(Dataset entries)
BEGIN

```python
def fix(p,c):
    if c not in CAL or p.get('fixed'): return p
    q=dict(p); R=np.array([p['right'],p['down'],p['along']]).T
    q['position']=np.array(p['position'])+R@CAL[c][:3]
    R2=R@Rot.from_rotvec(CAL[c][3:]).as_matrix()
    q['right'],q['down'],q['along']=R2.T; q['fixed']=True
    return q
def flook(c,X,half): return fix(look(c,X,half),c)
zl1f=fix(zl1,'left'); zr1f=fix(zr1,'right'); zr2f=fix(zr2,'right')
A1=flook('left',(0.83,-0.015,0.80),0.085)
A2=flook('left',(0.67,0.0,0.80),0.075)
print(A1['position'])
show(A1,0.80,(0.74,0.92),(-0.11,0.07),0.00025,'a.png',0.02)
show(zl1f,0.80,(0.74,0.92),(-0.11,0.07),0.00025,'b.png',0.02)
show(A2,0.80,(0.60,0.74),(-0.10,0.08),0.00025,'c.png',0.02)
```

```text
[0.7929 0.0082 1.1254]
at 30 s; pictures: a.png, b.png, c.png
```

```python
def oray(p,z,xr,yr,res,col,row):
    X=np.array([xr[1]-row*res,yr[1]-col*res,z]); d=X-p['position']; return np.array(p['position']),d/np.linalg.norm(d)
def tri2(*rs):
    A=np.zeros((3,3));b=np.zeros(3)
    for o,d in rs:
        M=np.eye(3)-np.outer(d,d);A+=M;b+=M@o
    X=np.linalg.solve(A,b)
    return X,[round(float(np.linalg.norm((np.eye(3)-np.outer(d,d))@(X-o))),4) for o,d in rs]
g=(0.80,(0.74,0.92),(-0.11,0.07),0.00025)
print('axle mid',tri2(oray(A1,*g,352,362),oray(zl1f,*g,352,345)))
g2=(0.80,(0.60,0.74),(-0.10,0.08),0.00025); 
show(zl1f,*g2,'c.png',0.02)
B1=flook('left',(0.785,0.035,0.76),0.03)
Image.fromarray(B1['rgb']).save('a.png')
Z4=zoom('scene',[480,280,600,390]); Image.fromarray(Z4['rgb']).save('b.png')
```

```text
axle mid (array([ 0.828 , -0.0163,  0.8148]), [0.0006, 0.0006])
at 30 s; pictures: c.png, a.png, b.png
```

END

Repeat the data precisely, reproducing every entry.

```python
def fix(p,c):
    if c not in CAL or p.get('fixed'): return p
    q=dict(p); R=np.array([p['right'],p['down'],p['along']]).T
    q['position']=np.array(p['position'])+R@CAL[c][:3]
    R2=R@Rot.from_rotvec(CAL[c][3:]).as_matrix()
    q['right'],q['down'],q['along']=R2.T; q['fixed']=True
    return q
def flook(c,X,half): return fix(look(c,X,half),c)
zl1f=fix(zl1,'left'); zr1f=fix(zr1,'right'); zr2f=fix(zr2,'right')
A1=flook('left',(0.83,-0.015,0.80),0.085)
A2=flook('left',(0.67,0.0,0.80),0.075)
print(A1['position'])
show(A1,0.80,(0.74,0.92),(-0.11,0.07),0.00025,'a.png',0.02)
show(zl1f,0.80,(0.74,0.92),(-0.11,0.07),0.00025,'b.png',0.02)
show(A2,0.80,(0.60,0.74),(-0.10,0.08),0.00025,'c.png',0.02)
```

```text
[0.7929 0.0082 1.1254]
at 30 s; pictures: a.png, b.png, c.png
```

```python
def oray(p,z,xr,yr,res,col,row):
    X=np.array([xr[1]-row*res,yr[1]-col*res,z]); d=X-p['position']; return np.array(p['position']),d/np.linalg.norm(d)
def tri2(*rs):
    A=np.zeros((3,3));b=np.zeros(3)
    for o,d in rs:
        M=np.eye(3)-np.outer(d,d);A+=M;b+=M@o
    X=np.linalg.solve(A,b)
    return X,[round(float(np.linalg.norm((np.eye(3)-np.outer(d,d))@(X-o))),4) for o,d in rs]
g=(0.80,(0.74,0.92),(-0.11,0.07),0.00025)
print('axle mid',tri2(oray(A1,*g,352,362),oray(zl1f,*g,352,345)))
g2=(0.80,(0.60,0.74),(-0.10,0.08),0.00025); 
show(zl1f,*g2,'c.png',0.02)
B1=flook('left',(0.785,0.035,0.76),0.03)
Image.fromarray(B1['rgb']).save('a.png')
Z4=zoom('scene',[480,280,600,390]); Image.fromarray(Z4['rgb']).save('b.png')
```

```text
axle mid (array([ 0.828 , -0.0163,  0.8148]), [0.0006, 0.0006])
at 30 s; pictures: c.png, a.png, b.png
```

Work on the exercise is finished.